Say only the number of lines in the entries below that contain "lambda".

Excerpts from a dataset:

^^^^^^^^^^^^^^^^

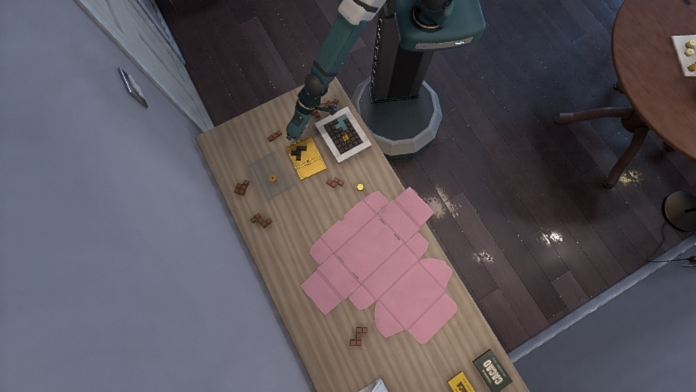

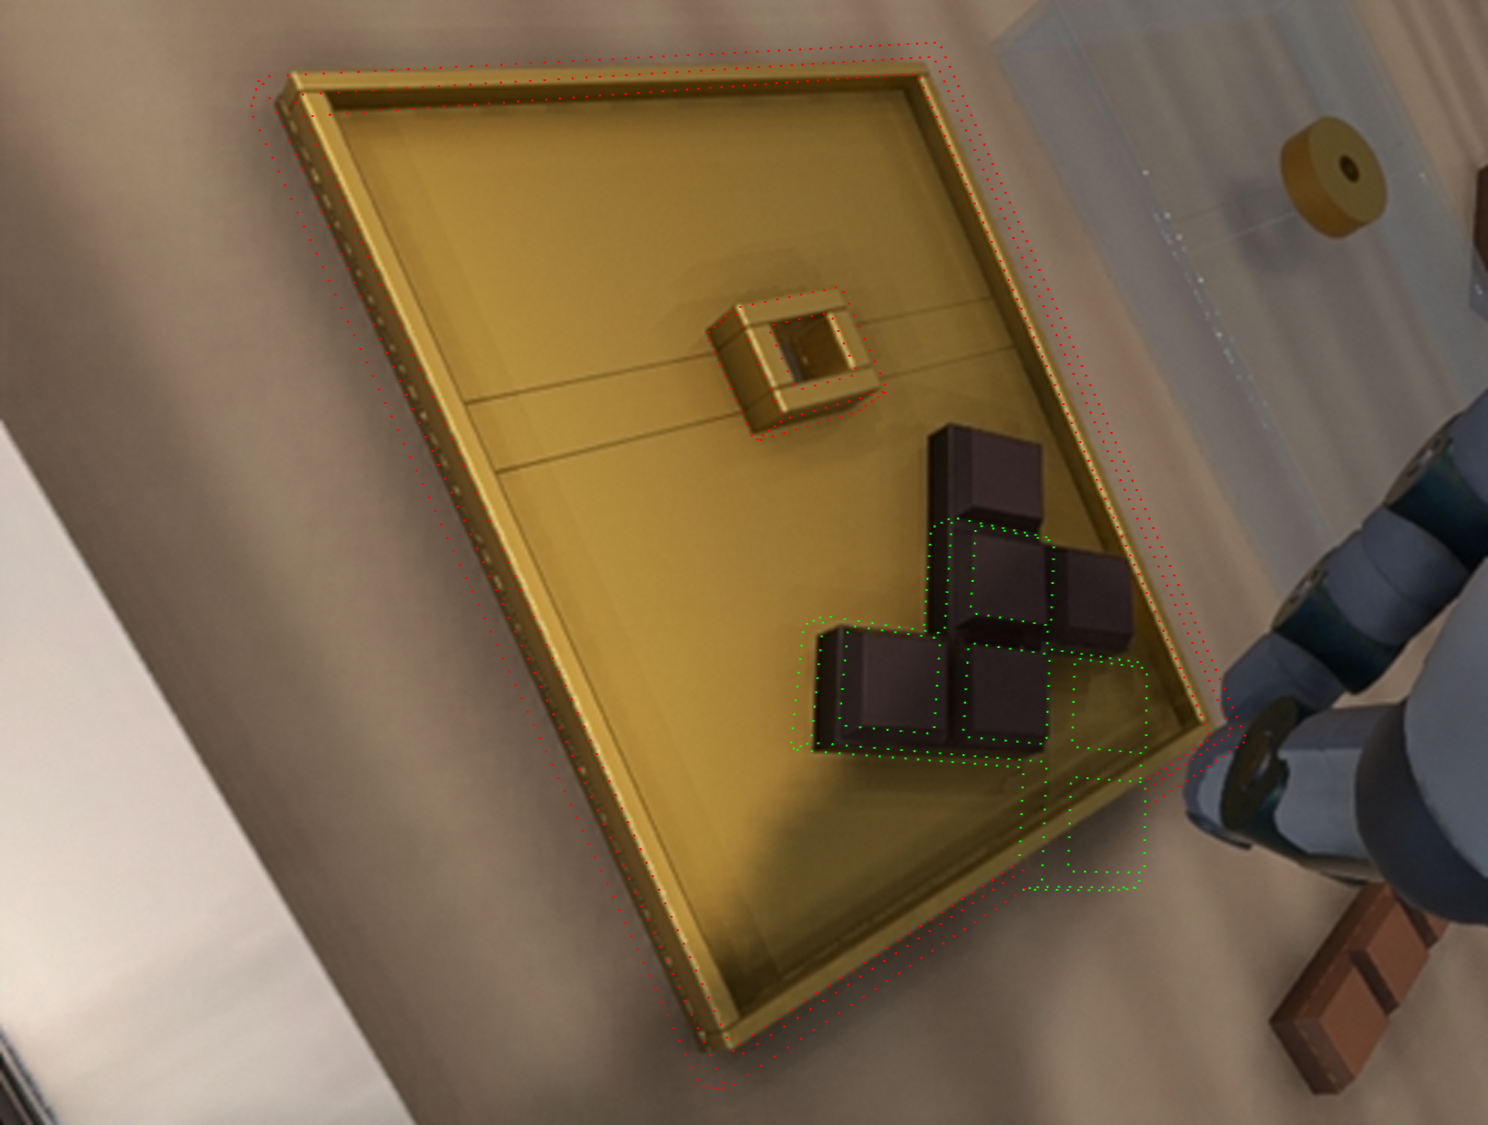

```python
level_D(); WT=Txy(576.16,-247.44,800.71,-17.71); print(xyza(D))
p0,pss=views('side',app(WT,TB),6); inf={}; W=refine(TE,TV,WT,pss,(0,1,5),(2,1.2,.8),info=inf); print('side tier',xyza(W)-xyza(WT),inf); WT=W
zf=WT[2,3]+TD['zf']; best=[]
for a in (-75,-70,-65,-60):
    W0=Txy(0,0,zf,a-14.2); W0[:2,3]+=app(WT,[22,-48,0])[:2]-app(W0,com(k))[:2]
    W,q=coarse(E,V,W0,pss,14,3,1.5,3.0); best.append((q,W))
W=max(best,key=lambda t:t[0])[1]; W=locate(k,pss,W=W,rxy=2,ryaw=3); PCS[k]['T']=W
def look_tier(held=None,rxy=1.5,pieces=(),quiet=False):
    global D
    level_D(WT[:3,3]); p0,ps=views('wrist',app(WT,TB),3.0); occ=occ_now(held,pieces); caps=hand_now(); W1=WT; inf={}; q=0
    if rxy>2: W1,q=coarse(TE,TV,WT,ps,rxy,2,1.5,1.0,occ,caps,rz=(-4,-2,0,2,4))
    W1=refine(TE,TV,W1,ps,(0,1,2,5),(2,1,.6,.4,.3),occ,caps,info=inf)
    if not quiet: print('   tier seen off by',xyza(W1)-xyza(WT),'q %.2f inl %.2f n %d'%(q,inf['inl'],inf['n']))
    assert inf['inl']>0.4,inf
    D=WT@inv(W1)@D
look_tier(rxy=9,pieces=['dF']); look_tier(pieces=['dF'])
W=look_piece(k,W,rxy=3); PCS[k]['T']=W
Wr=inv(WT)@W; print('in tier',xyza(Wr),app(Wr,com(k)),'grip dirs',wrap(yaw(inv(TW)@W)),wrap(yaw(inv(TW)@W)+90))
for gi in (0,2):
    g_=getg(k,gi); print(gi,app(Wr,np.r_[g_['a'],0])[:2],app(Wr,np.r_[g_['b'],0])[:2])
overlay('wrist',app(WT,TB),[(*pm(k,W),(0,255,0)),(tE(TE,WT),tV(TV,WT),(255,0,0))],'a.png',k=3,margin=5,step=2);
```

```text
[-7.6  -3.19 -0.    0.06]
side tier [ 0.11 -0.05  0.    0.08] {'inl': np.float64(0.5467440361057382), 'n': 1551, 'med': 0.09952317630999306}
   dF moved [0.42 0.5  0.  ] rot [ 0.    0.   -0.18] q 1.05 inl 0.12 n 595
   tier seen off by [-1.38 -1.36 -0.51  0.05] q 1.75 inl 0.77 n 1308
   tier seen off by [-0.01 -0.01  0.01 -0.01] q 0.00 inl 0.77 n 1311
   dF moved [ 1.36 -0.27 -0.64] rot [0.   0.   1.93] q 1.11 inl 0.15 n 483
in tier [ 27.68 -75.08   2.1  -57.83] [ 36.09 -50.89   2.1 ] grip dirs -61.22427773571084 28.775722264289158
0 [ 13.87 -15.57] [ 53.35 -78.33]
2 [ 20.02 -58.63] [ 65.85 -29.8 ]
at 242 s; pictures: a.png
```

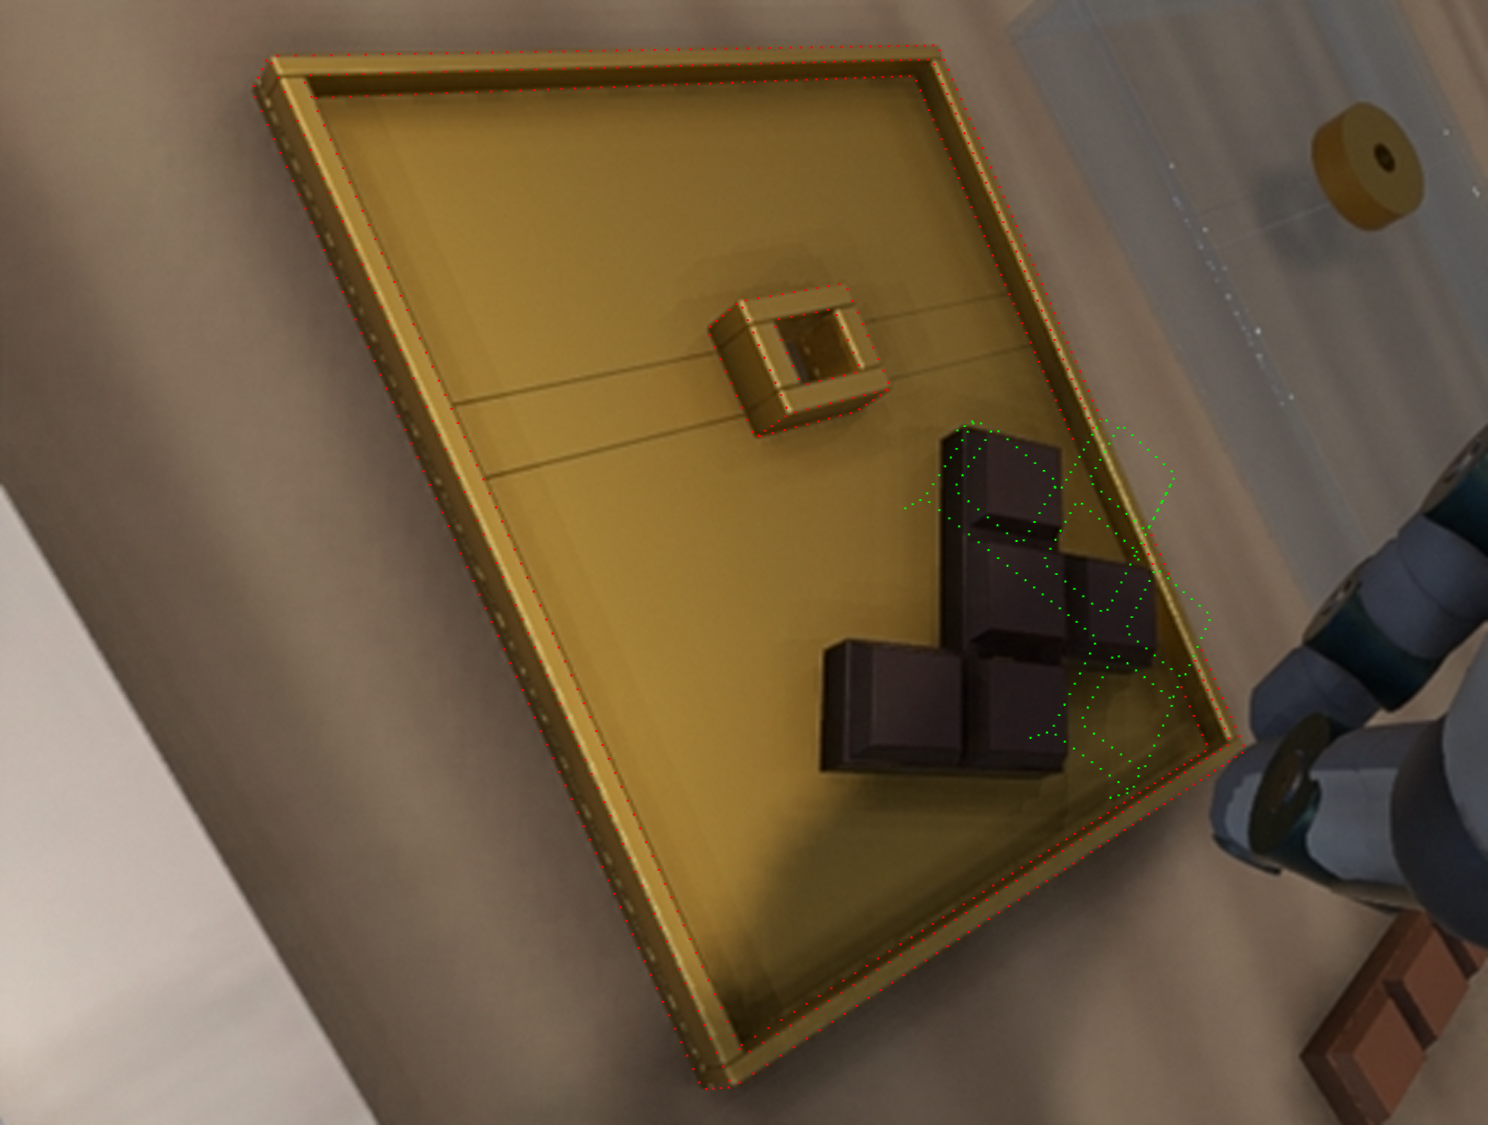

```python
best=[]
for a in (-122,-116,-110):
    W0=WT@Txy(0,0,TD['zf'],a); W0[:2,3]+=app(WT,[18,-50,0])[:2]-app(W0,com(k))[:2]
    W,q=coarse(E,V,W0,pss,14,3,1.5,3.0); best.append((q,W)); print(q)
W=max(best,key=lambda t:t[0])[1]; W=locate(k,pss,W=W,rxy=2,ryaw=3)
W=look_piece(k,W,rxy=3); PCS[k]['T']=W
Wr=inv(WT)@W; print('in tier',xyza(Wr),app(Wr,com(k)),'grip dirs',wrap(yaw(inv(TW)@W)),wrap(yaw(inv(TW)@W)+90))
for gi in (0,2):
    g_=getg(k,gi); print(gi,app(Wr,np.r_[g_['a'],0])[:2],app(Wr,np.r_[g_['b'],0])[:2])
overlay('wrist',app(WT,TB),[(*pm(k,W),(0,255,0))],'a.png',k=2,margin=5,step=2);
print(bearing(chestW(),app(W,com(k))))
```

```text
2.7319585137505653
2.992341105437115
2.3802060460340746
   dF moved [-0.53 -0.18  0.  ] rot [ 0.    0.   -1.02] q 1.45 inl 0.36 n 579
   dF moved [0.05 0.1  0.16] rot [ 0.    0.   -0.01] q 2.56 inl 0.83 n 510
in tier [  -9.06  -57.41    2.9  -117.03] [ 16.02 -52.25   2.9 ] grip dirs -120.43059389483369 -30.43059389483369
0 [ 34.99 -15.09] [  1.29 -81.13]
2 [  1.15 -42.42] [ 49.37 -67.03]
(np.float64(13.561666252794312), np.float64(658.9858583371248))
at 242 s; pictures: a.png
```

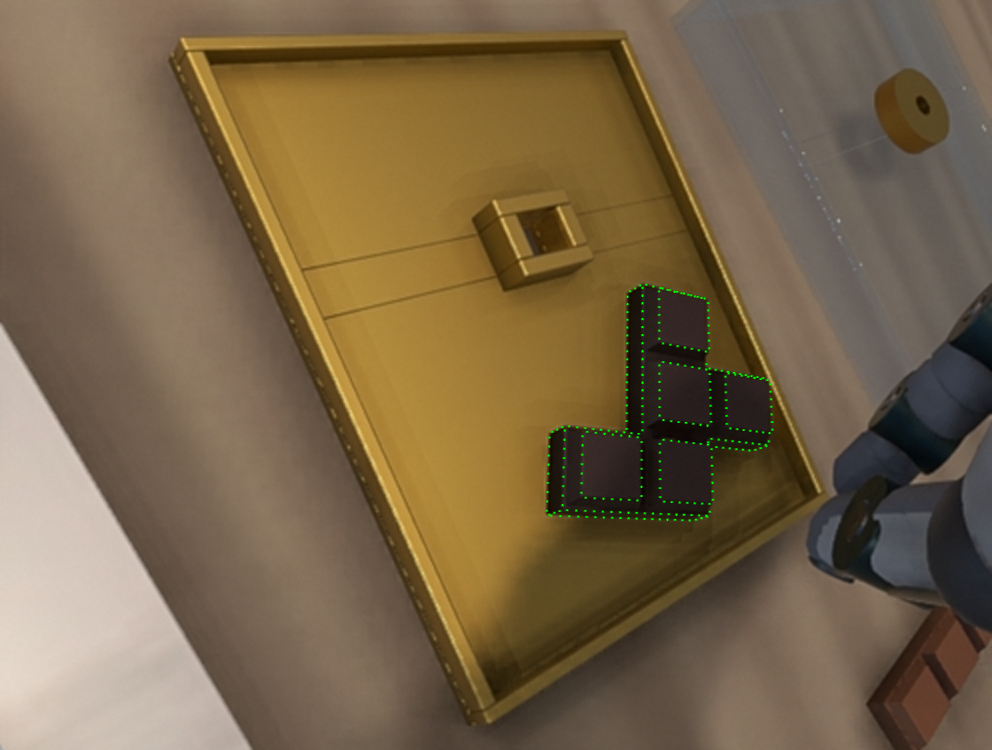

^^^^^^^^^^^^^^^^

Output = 2